Love, Simon is inspiring a lot of people—even the actors in the film.

Joey Pollari, who plays Lyle, a Waffle House employee and potential love interest for Simon (Nick Robinson) in the film, publicly came out during a recent interview with The Advocate.

"His experience was similar to mine," said the actor, referring to Simon's emotional journey in the movie.

"The only part that was difficult was me coming out to myself. And I think that is the most difficult coming-out," he said.

"I think all my friends and family knew on some level. I think maybe two people were shocked," Pollari said. He also adds how his mother knew and had been "waiting for a very, very long time."

"My mom knew. She laid hints for me everywhere," he recalled.
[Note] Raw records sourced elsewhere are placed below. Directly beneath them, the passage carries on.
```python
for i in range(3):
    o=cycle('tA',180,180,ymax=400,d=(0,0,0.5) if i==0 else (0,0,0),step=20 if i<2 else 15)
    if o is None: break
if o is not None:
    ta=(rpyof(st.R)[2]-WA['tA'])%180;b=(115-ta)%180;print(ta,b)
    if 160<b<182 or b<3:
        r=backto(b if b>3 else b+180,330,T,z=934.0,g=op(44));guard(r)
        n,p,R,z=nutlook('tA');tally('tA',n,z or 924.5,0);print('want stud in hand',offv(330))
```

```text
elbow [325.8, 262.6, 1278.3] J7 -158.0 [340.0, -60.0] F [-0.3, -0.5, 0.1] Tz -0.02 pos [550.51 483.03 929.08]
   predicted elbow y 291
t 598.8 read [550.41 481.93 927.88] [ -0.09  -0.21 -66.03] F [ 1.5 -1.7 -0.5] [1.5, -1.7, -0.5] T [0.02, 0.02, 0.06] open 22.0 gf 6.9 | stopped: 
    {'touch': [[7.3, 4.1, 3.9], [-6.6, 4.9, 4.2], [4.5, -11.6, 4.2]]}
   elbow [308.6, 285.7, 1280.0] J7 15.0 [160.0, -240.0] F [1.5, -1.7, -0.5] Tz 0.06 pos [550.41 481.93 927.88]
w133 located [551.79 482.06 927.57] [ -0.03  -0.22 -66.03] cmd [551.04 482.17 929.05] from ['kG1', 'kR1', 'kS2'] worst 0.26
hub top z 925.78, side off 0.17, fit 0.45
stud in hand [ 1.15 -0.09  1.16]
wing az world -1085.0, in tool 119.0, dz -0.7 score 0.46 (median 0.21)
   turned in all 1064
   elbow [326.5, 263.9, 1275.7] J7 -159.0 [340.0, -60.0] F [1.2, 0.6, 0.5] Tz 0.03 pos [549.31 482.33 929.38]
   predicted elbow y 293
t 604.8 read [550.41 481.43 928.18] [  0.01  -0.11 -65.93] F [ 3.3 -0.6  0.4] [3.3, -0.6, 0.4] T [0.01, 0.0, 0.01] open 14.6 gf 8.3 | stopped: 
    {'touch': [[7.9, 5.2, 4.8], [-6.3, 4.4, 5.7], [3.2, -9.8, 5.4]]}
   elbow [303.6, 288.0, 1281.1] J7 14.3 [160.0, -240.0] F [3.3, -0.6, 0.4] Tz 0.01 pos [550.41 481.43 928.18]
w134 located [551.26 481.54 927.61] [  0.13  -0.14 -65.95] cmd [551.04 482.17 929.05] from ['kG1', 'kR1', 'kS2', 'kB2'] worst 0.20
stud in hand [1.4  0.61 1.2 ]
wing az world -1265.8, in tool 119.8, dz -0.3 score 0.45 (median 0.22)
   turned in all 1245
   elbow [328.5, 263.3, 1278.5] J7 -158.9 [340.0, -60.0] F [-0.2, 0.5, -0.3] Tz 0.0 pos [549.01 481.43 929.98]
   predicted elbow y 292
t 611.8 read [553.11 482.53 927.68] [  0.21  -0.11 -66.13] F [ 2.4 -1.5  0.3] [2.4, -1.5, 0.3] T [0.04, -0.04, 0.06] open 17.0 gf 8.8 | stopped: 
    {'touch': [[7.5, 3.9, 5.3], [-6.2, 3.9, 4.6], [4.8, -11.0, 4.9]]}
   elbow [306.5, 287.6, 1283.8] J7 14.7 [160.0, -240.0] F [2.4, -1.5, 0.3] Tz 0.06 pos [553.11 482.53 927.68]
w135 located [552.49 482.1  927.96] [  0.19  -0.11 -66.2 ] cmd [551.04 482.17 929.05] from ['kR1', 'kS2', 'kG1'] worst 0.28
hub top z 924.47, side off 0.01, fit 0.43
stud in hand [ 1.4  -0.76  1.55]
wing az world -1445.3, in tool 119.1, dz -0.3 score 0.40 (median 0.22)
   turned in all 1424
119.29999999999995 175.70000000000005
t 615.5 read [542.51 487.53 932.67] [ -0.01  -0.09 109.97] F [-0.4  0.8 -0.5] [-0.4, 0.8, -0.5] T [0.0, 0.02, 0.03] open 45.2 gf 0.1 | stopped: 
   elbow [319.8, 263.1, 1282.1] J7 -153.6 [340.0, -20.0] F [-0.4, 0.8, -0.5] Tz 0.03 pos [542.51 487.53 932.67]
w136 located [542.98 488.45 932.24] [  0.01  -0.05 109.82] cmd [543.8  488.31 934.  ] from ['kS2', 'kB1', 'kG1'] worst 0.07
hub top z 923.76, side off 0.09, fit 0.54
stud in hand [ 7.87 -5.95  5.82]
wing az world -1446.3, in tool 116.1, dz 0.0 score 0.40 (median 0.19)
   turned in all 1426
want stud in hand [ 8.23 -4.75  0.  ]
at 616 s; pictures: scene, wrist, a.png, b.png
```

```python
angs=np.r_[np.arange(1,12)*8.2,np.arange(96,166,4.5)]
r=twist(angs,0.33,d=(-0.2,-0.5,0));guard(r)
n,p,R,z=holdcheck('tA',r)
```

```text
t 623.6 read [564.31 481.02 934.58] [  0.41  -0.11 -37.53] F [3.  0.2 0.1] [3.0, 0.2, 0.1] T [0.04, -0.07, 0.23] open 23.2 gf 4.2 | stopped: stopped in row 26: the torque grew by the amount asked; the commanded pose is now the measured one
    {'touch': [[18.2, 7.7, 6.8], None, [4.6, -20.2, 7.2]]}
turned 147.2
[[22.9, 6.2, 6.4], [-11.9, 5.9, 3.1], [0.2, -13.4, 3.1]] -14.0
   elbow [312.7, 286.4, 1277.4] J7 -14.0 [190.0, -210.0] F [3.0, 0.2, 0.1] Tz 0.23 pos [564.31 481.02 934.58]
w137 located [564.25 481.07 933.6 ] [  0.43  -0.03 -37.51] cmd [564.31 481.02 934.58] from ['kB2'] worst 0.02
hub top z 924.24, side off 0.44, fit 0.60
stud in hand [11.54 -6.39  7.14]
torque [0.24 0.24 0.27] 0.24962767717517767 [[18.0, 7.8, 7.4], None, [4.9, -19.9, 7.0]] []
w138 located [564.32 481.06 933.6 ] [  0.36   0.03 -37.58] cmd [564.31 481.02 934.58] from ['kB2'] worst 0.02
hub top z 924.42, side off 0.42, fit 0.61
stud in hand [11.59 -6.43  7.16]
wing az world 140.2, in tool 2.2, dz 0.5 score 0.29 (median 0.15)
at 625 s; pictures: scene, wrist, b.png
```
Love, Simon is Pollari's second gay role. He started off in Disney Channel movies like Skyrunners and MTV's The Inbetweeners, but it was his performance as a closeted gay teen on the second season of American Crime that proved to be his breakout role.

"A lot of the trouble was self-shame. I do believe a system of power, of patriarchy, of masculinity did impact me," Pollari said in his Advocate interview.

"The greatest difficulty I found was that it didn't match my idea of myself. It seemed incongruent with the future I imagined for myself, the identity I had struck up with others," the actor explained. "

The interplay between me and women, me and men, now suddenly seemed entirely different. That just didn't seem fair or right."

Rodin Eckenroth/Getty Images

LOS ANGELES, CA - MARCH 13: (L-R) Natasha Rothwell, Alexandra Shipp, Clark Moore, Keiynan Lonsdale, Talitha Bateman, Josh Duhamel, Cassidy McClincy, Jack Antonoff, Joey Pollari Jorge Lendeborg Jr., Drew Starkey, Katherine Langford, Nick Robinson, and Tony Hale attend a special screening of 20th Century Fox's "Love, Simon" at Westfield Century City on March 13, 2018 in Los Angeles, California. (Photo by Rodin Eckenroth/Getty Images)

This isn't the first time Pollari has brought up the idea of struggling with the idea of being gay and masculinity. In 2016 he spoke with Vanity Fair about his role on American Crime, and how he related to his character, Eric:

“That dynamic of trying to be a man, I think every [guy] feels that. Growing up and doing theater and acting was not seen as the most masculine thing. That struggle to be seen as a man, as an equal, is universal.”

Love, Simon hits theaters March 16.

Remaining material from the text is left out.